Christian Wiman in his interview with Bill Moyers:
“You are filled and then you’re not. A poet is someone who has to exist between those moments. And between those moments you don’t feel like a poet. It’s been two months since I’ve written a poem and I don’t feel at all like a poet. It goes away. You’re just a person going about your life like anyone else. The gift seems not yours. It seems on loan. Whereas with prose you can do that anytime. You can crank that out.”
Just substitute “poet” with “painter” and it applies to me. It is so, so true. You never feel as if you own it. You work at a job to pay the bills and no one you work with knows who you really are.
i know that feeling exactly. and another thing about being a poet is finding just the right way to word something, which happened in that quote as well.
i always say that nobody is really a poet and nobody writes poems. poems write themselves through someone who has an experience that needs to be shared.
I think this is rather accurate. I never thought of it like that, but yes, this is how I experience poetry writing also.

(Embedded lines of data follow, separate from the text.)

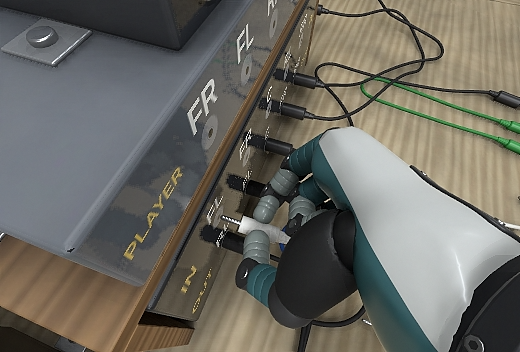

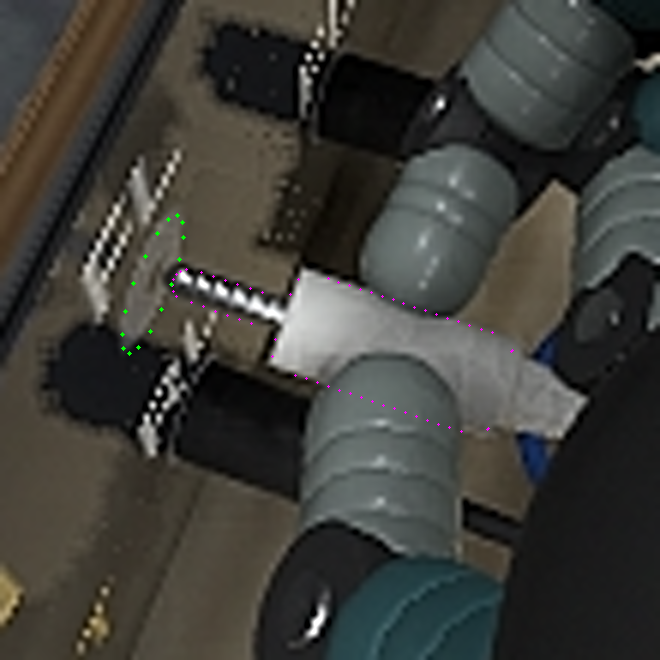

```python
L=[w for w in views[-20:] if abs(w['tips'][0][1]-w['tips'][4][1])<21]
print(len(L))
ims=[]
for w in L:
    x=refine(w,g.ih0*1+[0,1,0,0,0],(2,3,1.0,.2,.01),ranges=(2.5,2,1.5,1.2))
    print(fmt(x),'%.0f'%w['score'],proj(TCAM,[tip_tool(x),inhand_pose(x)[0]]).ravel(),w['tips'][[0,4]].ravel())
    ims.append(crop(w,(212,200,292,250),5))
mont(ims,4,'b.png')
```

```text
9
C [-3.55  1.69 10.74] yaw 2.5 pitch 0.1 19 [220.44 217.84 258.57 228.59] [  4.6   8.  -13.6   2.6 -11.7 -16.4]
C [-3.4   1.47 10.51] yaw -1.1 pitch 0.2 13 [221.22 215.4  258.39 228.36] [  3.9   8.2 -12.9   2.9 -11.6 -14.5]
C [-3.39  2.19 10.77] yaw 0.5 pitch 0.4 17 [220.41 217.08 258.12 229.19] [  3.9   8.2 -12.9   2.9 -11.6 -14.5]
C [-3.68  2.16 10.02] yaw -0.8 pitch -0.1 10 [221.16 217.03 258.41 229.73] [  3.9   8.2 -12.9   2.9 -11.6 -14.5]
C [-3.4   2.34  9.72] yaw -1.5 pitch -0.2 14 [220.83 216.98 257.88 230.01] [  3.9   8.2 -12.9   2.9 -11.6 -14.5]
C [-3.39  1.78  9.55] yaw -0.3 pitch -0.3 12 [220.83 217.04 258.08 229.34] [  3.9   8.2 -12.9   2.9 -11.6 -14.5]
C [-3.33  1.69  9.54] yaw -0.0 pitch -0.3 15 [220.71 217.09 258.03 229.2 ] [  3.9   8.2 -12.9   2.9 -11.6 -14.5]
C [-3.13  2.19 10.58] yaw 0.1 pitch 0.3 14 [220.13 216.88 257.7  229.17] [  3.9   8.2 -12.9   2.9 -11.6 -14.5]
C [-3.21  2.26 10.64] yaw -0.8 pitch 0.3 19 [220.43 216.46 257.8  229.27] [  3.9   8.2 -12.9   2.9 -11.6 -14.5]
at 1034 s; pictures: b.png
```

Are you trying to start a blog war with me because I posted something contrary about this at http://wp.me/p233oX-2L? Just to increase our site traffic into the millions? That’s cheap, Ross.
I’m trying to steal your readers Jacobsen. Both of them. Zing.
I think you believe a poet should be writing all the time. That he can’t just be a poet when he feels inspired. And I’d agree with you. However, when you’re dying of cancer, I think you can be a poet when ever you want to be. I’m fascinated by Christian Wiman because he speaks out of suffering and I have this notion, a probably false one, that those who speak out of suffering have something deep and wise to say about life and maybe God.
I have at least 50% more readers than that. Anyway, I agree with most of what you’re saying. If Wiman had just used “I” every place he used “you” it would be a lot clearer. Because I think he’s talking about himself, but the second person makes it unavoidably general. And most poets can’t just wait for inspiration, and most prose writers can’t just crank it out any time, even if Wiman can.
100% of the time you crank it out all the time.
You know what, am incline to go with with David Jacobsen view as we try to define,or comment on the pros and cans of the poet.